Tough Conversations

Louise O’Neill’s Asking For It has been selected for UL’s One Campus, One Book campaign. She speaks to Seán Lynch about her experiences as a writer and activist.

Starting tough conversations has become a trademark of multi award-winning author Louise O’Neill. From the small town of Clonakilty in West Cork, she has become one of Ireland’s leading voices on sexual consent, violence and rape.

It has been quite a journey for Louise.

She dreamed of being an author from a young age but she struggled with her writing while studying for her BA in English at Trinity College Dublin. The “art of academic writing practiced at university” is very different to the expressive style with which she feels more comfortable, she notes.

“Creatively, I felt quite stifled,” she says. This, she believes, prevented her from pursuing her dream sooner.

After completing a postgraduate diploma in fashion buying, Louise moved to New York in 2010 to intern as an assistant stylist for the senior style director of Elle Magazine, Kate Lanphear. Experiencing anorexia and bulimia for much of her life, she suffered a relapse while in New York.

“I started seeing a very good therapist and a big part of my growth was letting go of worrying what other people thought of me and letting go of a tendency towards perfectionism.”

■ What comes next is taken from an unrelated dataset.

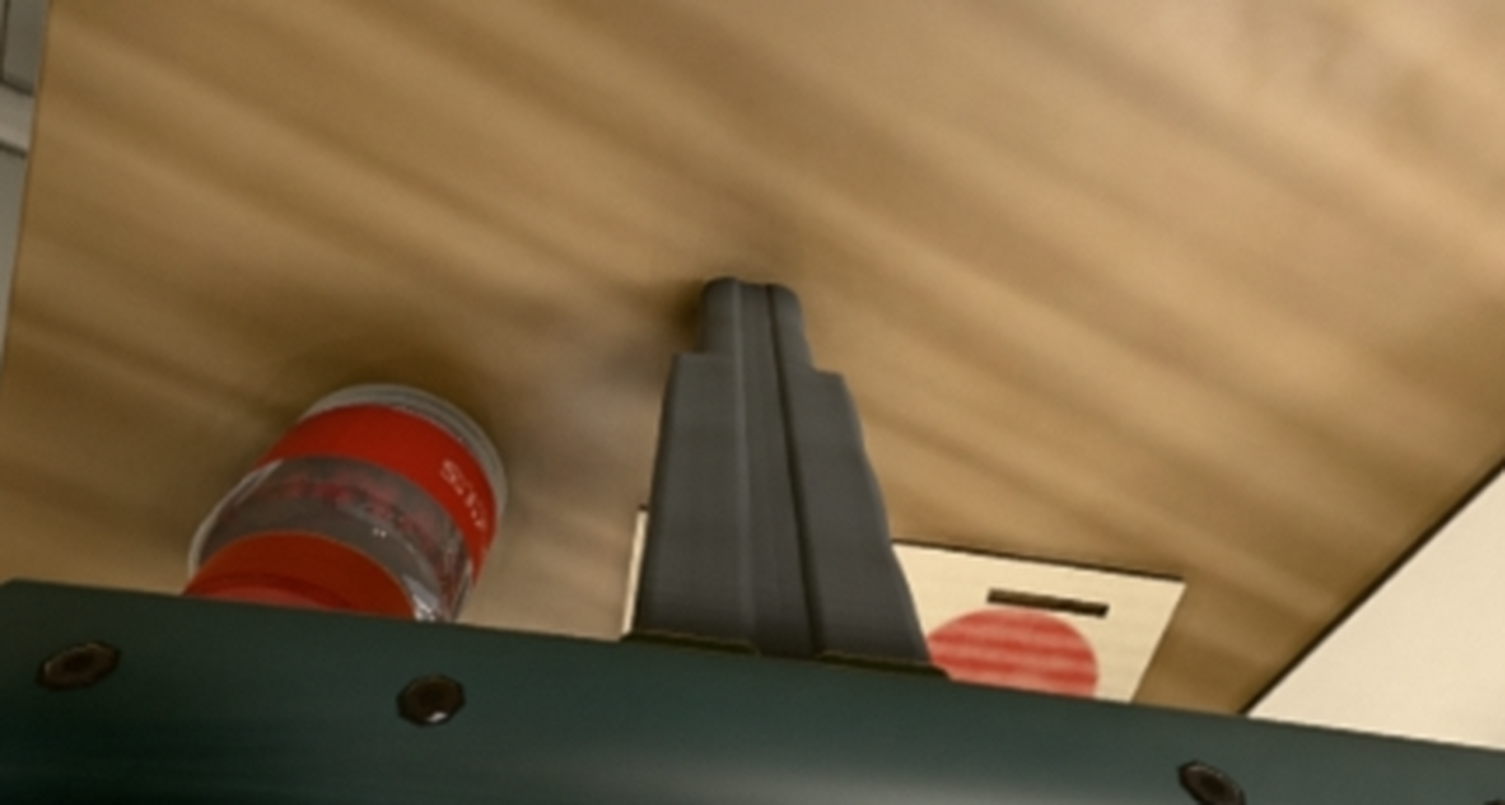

This change in perspective helped Louise to be less intimidated by the idea of writing a novel.

On her return to Ireland a year later, she began to draft Only Ever Yours. Feminist ideals heavily influenced the themes in her debut novel, which is set in a dystopian future where women are created for the pleasure of men.

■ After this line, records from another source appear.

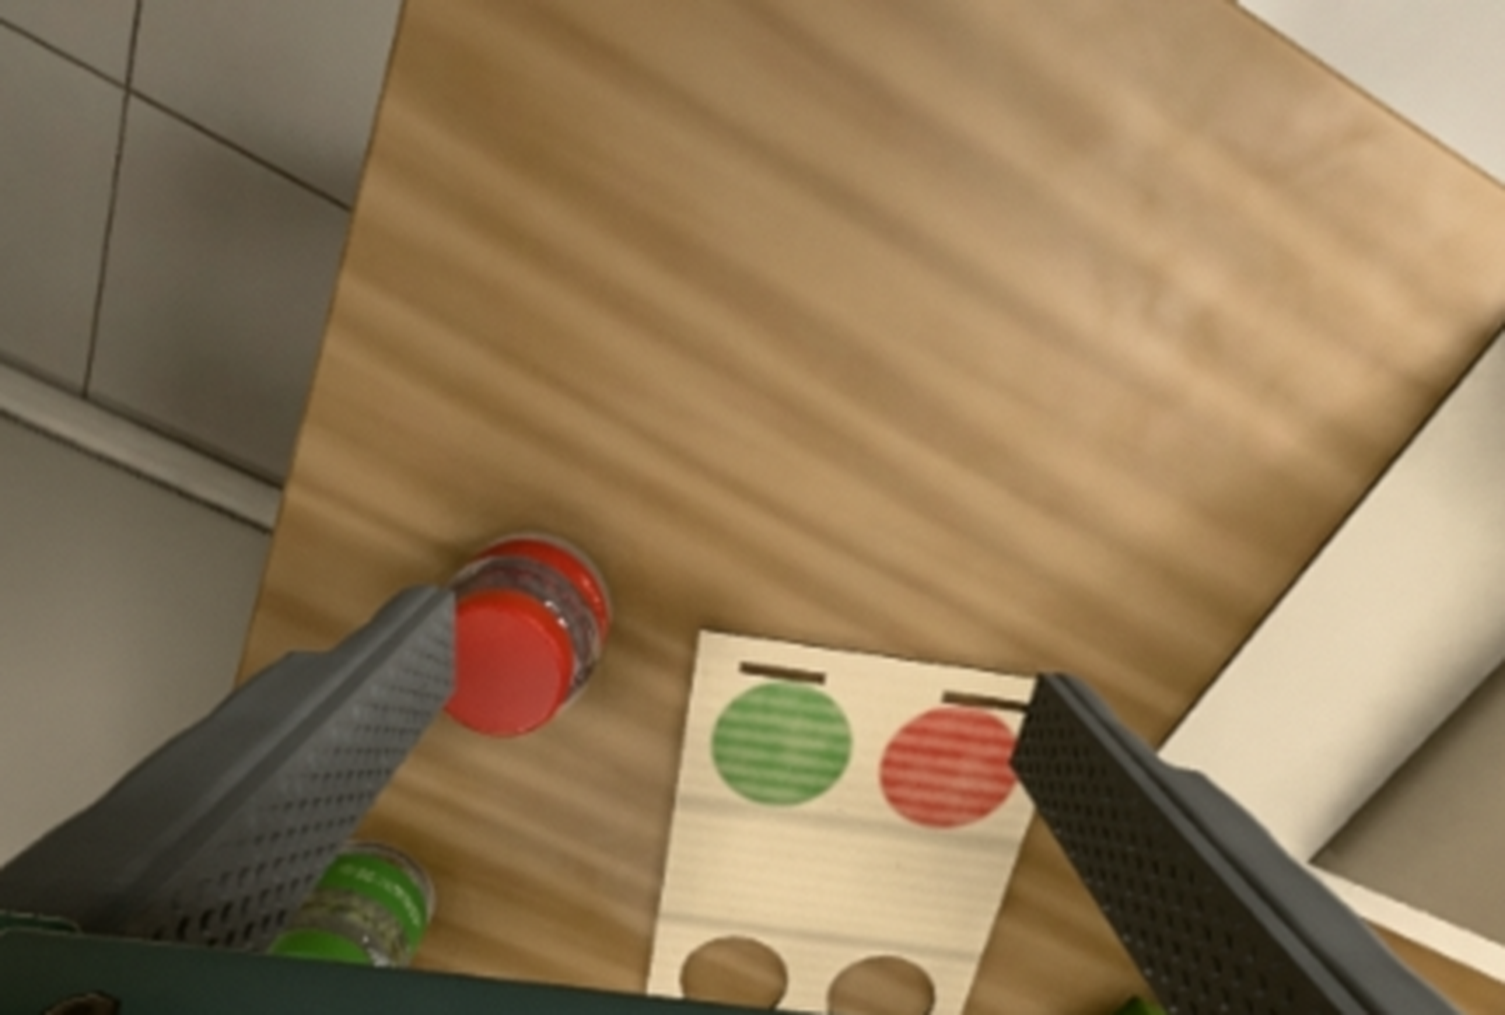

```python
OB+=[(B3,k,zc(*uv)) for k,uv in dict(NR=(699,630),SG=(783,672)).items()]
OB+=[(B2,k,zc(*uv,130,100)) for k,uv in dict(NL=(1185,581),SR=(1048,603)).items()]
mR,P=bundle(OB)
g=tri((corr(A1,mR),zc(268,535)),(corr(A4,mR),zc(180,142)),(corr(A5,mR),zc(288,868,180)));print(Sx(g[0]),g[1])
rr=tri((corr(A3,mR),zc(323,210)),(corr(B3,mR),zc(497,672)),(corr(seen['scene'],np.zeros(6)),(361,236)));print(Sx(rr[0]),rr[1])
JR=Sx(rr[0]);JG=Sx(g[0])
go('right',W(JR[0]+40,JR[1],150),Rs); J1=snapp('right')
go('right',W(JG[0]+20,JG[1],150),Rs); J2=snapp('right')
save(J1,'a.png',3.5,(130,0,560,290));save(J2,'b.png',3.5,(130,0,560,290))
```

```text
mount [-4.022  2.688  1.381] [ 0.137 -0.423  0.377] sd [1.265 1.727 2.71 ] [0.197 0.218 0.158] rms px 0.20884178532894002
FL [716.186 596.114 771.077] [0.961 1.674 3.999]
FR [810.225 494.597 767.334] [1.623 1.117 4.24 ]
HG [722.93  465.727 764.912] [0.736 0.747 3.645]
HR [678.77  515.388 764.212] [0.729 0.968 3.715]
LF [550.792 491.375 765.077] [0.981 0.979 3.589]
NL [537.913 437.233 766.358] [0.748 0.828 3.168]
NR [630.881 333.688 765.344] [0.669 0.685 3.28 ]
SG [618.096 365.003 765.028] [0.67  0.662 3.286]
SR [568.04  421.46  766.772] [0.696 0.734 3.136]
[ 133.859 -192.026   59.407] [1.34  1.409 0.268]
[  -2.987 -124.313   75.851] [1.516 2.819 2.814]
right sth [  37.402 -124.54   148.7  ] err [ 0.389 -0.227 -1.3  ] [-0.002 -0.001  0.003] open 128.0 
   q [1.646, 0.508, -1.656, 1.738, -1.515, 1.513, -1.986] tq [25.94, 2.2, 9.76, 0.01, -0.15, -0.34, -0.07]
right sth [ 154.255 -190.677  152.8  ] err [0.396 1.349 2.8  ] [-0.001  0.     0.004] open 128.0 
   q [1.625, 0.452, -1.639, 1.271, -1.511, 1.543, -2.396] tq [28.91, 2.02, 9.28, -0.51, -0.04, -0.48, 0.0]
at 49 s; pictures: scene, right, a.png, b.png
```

“When I was young, it was the Spice Girls who were my introduction to feminism but it was my parents who were very encouraging in teaching me that I could do whatever anyone else could.” 

Ireland is a country which continually tried to control women’s bodies, vilified women’s sexuality and it really stuck with me how relevant it is in Ireland. That was the catalyst for Asking For It.

Louise began reading feminist literature as a young adult. “I had internalised quite a lot of misogyny and ideas of masculinity and femininity. I didn’t feel like I had the freedom to express my sexuality in the same way that was so normalised for my male peers.”

She believes that mandatory sex education classes should be rolled out in all schools throughout the country. “In the current system, there’s never any mention of gay, or transgender sex and it doesn’t discuss things like desire, pleasure, mutual respect and boundaries. Consent is never even mentioned,” she states.

According to Louise, ideas around gender and sexuality need to be discussed more outside of a university environment.

“The real problem with judging how the younger generation learn and interact online is that it’s elitist. If information is not coming through an academic language, then it’s seen as worthless,” she says.

Louise wrote her second novel Asking For It with this in mind. She wanted to discuss the issue of sexual consent in an accessible way for young girls. In the first draft of Only Ever Yours, she had wanted to explore the idea of legitimate rape. Her editor believed that the issue was too important to end up as a footnote in the novel, so it was removed.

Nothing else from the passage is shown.